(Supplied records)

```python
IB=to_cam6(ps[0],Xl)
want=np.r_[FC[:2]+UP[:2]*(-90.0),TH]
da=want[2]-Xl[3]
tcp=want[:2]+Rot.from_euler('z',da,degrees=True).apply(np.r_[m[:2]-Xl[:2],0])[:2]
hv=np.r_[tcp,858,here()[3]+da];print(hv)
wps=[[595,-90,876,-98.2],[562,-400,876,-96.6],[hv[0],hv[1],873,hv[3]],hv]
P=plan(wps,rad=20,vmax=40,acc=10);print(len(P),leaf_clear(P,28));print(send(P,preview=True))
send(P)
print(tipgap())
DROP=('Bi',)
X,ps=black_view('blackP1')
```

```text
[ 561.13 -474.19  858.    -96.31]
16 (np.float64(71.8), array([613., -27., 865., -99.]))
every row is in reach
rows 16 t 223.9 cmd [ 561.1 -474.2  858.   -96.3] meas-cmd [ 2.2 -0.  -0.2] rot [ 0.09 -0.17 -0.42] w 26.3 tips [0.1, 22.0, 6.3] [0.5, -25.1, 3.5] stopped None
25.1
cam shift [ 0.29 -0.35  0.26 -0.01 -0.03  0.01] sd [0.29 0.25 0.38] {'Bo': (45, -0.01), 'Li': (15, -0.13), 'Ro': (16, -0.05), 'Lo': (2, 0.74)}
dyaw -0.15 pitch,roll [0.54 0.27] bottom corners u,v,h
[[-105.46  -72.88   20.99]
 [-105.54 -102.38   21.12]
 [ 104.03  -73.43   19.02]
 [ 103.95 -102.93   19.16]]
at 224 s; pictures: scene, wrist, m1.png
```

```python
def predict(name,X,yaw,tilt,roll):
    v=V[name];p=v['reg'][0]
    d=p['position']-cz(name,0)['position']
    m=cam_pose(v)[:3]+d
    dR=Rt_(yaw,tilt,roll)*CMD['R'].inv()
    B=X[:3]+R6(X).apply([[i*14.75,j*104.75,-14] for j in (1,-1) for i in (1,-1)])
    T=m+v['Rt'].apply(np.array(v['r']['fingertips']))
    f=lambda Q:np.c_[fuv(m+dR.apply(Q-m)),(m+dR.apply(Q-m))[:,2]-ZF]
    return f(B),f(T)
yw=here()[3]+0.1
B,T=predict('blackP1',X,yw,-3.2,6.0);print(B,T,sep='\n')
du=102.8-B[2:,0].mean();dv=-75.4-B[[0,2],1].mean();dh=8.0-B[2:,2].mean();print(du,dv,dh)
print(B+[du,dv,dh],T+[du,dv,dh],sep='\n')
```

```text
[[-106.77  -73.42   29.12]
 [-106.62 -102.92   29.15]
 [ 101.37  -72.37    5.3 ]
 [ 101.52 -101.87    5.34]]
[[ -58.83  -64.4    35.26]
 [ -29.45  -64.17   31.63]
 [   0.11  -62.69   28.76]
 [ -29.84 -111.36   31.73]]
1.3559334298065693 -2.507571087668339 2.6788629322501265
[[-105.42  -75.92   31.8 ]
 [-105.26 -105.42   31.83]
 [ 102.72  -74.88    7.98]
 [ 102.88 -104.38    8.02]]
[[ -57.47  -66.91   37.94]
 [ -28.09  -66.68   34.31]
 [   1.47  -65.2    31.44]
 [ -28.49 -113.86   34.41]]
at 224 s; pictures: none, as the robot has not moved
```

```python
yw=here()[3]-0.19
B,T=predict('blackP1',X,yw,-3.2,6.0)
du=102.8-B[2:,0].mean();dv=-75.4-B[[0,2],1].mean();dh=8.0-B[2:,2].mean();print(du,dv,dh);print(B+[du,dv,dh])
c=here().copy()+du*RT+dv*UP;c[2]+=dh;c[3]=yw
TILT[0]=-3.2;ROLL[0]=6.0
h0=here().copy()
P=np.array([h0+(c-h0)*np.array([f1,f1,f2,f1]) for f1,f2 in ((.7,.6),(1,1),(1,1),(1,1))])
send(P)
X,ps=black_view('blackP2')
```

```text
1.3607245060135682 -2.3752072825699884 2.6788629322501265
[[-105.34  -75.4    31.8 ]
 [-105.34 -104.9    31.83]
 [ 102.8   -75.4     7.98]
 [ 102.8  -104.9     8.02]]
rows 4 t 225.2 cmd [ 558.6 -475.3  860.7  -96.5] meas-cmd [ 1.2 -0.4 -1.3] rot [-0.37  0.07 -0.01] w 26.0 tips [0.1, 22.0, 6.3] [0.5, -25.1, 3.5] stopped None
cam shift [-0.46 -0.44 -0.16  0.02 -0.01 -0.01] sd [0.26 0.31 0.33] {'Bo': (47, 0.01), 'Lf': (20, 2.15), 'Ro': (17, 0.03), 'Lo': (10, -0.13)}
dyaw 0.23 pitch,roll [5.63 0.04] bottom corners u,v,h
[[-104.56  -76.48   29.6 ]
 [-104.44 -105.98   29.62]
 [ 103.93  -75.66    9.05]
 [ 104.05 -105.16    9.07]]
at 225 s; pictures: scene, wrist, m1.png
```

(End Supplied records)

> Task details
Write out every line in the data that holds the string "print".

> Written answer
hv=np.r_[tcp,858,here()[3]+da];print(hv)
P=plan(wps,rad=20,vmax=40,acc=10);print(len(P),leaf_clear(P,28));print(send(P,preview=True))
print(tipgap())
B,T=predict('blackP1',X,yw,-3.2,6.0);print(B,T,sep='\n')
du=102.8-B[2:,0].mean();dv=-75.4-B[[0,2],1].mean();dh=8.0-B[2:,2].mean();print(du,dv,dh)
print(B+[du,dv,dh],T+[du,dv,dh],sep='\n')
du=102.8-B[2:,0].mean();dv=-75.4-B[[0,2],1].mean();dh=8.0-B[2:,2].mean();print(du,dv,dh);print(B+[du,dv,dh])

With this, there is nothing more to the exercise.